Sir Colin Davis remembered

- 17 April 2013

Sir Colin Davis: Tributes from throughout the industry

Sir Colin Davis

25 September 1927 &#8210 14 April 2013

In the early days of his career, Sir Colin Davis was a man whose professional encounters were often as tempestuous as his private life.

In the early sixties, as his marriage to soprano April Cantelo foundered when he fell in love with the Iranian au pair, his career was taking off with his appointment as music director at Sadler’s Wells Opera (now English National Opera).

In 1967 he became chief conductor of the BBC Symphony Orchestra, in 1970 succeeded Sir Georg Solti as music director at Covent Garden, then spent ten years at the Bavarian Radio Symphony Orchestra before returning to the UK to become principal conductor of the LSO.

Players in any of those orchestras could talk about his sometimes irascible temperament, and audiences too gave him a rough ride &#8210 he was often booed at the Royal Opera House, where Solti was a tough act to follow. (He famously booed back and stuck his tongue out.) It was a harsh learning curve for a sensitive man, the fifth of seven children in a family that was not affluent.

Starting musical life as a clarinet student, he won a scholarship at the Royal College of Music where he was barred from the conducting class because he could not play the piano. So it was a largely self-taught conductor who was appointed as assistant conductor of the BBC Scottish Orchestra in 1957, and he came to public attention when he stood in for an ailing Otto Klemperer to conduct Elisabeth Schwarzkopf and Joan Sutherland in Don Giovanni at the Royal Festival Hall in 1959 and took over from Sir Thomas Beecham to make his Glyndebourne debut the following year.

His first concert with the LSO came in 1959, and despite early, mutual rancour between conductor and players, it was the beginning of a relationship that blossomed into one of music’s most enduring and fruitful partnerships. He became renowned for his interpretations of Mozart, Sibelius, Berlioz, Bruckner, Mahler and Tippett. Aged 80, he conducted the premiere of James MacMillan’s St John Passion.

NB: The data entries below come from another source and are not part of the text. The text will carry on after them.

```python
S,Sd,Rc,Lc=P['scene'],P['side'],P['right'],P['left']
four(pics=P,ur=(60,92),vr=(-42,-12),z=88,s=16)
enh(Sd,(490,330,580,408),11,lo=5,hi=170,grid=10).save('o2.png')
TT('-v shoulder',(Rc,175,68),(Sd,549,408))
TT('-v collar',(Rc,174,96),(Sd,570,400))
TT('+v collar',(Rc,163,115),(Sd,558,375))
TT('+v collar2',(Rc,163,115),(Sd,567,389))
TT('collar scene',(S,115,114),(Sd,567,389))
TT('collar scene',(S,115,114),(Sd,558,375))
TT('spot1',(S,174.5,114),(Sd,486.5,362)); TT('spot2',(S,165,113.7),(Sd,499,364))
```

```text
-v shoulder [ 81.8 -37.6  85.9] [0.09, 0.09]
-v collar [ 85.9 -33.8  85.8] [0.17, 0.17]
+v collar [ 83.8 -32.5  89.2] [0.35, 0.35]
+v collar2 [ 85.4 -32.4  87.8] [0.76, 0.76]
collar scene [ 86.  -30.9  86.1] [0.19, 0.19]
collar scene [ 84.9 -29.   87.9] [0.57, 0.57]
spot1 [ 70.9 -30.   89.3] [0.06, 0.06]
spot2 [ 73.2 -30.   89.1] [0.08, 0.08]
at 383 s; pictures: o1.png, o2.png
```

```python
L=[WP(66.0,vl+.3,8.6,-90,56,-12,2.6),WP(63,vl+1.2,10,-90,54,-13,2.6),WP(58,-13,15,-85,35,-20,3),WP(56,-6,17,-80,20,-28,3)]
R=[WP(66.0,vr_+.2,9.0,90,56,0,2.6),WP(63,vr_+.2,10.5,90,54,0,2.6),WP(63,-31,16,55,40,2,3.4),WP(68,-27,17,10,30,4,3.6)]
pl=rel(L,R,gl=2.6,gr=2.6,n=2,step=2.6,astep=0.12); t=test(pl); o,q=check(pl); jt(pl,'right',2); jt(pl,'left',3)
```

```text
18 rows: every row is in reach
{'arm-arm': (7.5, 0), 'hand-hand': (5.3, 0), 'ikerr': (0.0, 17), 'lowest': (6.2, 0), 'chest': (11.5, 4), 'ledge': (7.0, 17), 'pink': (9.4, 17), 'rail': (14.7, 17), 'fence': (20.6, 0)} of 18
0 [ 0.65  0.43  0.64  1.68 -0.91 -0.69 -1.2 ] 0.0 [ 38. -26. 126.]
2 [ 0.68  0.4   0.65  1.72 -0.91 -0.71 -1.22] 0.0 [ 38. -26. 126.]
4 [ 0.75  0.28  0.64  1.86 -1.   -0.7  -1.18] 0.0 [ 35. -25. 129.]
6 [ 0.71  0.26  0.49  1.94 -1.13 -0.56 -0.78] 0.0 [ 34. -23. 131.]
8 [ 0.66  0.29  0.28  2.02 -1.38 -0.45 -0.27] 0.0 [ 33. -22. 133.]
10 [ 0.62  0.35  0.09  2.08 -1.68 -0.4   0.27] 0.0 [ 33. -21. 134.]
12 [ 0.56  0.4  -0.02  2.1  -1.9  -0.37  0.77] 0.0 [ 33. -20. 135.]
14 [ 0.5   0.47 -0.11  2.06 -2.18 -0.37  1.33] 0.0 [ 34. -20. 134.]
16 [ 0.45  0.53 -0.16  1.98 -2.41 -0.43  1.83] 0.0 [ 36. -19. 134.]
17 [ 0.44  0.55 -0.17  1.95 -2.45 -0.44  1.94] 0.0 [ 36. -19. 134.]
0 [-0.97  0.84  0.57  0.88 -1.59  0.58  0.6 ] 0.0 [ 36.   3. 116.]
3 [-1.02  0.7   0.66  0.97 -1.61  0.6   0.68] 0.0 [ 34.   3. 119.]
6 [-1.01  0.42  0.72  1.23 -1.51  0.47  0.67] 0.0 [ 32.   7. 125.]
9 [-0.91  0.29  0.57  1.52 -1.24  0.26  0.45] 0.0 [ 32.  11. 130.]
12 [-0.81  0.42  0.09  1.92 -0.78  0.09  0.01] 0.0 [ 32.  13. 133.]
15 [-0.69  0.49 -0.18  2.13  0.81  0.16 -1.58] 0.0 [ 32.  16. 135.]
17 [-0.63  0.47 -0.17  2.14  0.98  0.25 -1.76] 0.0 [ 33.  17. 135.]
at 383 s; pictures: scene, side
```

Sir Colin would speak openly and philosophically about his transition from fiery and naïve youth to mellow elder statesman, and the sheer volume of tributes that have been paid bear witness to his place in the genuine affections of so many people.



LSO: ‘Sir Colin’s role in British musical life was immense. He will be remembered with huge affection and admiration by the LSO.’

Antonio Pappano: ‘His passing represents an end of an era, where grit, toil, vision and energy were the defining elements of a leading international opera house. The warmth and excitement of his music-making will be terribly missed. He was a giant. A very sad moment for British music.’

Roger Wright: ‘Sir Colin Davis will be hugely missed by all in the classical music world. His last performance at the BBC Proms two years ago, a towering interpretation of Beethoven’s Missa Solemnis, was a reminder of the special qualities of his conducting and his big hearted and deep musicianship. He was also keen to share his knowledge and spent time working with young musicians. His death is an enormous loss to music.’

Sir Nicholas Kenyon: ‘Sir Colin was one of the great musicians of our time, and for over half a century and more he played a central part in our musical lives. He will be sadly missed here at the Barbican for his wonderful relationship with the London Symphony Orchestra, for his total professionalism at the service of great music, and for his encouragement of young people’s music-making.’

David Temple: ‘It was after watching him conduct Beethoven’s Missa Solemnis in the early nineties that I decided to ask if I could spend some time with him on this score. He agreed to meet with me at his house in Highbury at 8am one Sunday morning. For the next four hours we looked at every detail. I will never forget that session with him (for which he did not want a fee) and the principles he passed on in that one session have remained with me ever since.’

Imogen Cooper:  ‘A wonderful musician, whose humanity and ever fresh love of and wonder at music made collaboration with him unique. What a contribution he has made to the musical world.’